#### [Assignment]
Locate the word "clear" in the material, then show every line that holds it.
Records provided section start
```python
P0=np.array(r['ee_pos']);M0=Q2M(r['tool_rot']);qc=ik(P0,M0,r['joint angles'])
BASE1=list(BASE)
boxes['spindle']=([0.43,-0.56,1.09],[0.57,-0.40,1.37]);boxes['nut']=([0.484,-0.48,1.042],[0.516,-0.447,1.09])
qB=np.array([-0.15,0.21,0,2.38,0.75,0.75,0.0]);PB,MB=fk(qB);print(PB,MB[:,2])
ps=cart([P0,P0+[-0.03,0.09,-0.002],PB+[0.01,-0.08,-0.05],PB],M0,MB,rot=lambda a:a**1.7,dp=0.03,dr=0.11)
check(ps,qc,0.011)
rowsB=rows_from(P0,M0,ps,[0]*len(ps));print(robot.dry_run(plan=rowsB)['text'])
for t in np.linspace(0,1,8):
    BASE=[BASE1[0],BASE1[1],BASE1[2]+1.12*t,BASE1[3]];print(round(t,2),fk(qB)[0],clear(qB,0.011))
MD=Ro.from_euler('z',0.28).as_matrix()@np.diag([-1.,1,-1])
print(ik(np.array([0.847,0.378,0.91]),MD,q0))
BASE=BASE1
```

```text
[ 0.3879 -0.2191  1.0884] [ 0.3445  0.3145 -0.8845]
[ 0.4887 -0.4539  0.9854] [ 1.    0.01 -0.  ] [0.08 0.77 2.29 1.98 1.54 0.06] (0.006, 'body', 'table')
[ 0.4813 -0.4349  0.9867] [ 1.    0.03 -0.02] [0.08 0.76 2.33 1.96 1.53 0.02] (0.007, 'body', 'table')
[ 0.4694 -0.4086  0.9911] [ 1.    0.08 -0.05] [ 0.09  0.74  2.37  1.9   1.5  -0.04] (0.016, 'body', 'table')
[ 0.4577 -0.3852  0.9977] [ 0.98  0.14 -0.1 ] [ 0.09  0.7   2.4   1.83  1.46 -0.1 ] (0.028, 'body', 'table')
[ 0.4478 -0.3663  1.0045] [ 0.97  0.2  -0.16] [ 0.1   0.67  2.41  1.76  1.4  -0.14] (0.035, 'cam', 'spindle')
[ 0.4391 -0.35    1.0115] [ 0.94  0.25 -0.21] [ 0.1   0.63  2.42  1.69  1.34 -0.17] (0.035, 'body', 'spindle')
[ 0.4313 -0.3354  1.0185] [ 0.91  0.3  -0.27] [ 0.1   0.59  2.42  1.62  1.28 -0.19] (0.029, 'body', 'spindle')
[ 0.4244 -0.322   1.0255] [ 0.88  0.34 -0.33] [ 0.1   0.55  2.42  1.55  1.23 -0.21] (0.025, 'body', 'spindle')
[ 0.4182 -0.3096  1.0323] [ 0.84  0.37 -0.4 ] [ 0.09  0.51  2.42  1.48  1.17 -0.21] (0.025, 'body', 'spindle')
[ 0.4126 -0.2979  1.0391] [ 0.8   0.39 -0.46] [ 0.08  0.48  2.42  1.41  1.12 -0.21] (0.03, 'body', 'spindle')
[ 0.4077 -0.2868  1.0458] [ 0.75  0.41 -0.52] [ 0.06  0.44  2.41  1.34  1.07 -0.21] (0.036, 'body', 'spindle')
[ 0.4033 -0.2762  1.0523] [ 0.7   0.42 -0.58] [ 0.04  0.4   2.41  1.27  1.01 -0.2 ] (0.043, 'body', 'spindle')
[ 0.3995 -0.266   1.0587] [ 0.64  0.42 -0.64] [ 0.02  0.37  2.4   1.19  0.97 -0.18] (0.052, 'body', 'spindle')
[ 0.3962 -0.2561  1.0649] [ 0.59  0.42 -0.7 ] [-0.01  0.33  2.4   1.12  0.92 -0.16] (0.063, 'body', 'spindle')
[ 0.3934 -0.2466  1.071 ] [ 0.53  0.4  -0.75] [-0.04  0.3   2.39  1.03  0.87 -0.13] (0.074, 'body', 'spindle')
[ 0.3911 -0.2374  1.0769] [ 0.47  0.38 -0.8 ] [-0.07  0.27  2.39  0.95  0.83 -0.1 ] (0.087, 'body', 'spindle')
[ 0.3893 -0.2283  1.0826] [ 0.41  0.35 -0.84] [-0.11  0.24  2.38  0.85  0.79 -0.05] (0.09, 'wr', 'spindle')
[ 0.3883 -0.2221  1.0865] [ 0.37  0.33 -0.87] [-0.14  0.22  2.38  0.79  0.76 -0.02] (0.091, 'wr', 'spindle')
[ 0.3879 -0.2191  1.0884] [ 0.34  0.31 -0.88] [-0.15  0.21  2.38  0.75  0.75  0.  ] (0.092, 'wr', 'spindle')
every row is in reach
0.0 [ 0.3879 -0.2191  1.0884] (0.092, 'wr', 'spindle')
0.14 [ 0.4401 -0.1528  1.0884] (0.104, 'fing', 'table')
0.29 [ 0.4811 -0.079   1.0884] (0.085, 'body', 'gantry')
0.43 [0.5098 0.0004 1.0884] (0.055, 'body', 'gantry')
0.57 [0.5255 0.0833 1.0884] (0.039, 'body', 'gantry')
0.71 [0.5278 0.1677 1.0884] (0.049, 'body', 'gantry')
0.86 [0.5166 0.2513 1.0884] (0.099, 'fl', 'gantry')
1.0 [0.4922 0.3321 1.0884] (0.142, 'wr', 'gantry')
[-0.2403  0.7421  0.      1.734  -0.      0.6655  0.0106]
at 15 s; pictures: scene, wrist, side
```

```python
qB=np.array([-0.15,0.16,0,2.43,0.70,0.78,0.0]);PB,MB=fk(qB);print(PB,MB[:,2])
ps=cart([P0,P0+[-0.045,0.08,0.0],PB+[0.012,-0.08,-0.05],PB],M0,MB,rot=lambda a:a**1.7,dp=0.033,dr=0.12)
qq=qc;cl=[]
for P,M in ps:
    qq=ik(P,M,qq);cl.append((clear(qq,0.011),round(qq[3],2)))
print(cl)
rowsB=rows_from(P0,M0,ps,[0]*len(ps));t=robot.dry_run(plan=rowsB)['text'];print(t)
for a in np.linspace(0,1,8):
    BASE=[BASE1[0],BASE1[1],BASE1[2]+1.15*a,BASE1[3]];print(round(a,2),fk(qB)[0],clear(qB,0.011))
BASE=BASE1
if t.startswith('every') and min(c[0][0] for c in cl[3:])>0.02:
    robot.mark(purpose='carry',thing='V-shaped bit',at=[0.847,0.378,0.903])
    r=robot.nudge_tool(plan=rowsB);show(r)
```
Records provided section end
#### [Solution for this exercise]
    BASE=[BASE1[0],BASE1[1],BASE1[2]+1.12*t,BASE1[3]];print(round(t,2),fk(qB)[0],clear(qB,0.011))
    qq=ik(P,M,qq);cl.append((clear(qq,0.011),round(qq[3],2)))
    BASE=[BASE1[0],BASE1[1],BASE1[2]+1.15*a,BASE1[3]];print(round(a,2),fk(qB)[0],clear(qB,0.011))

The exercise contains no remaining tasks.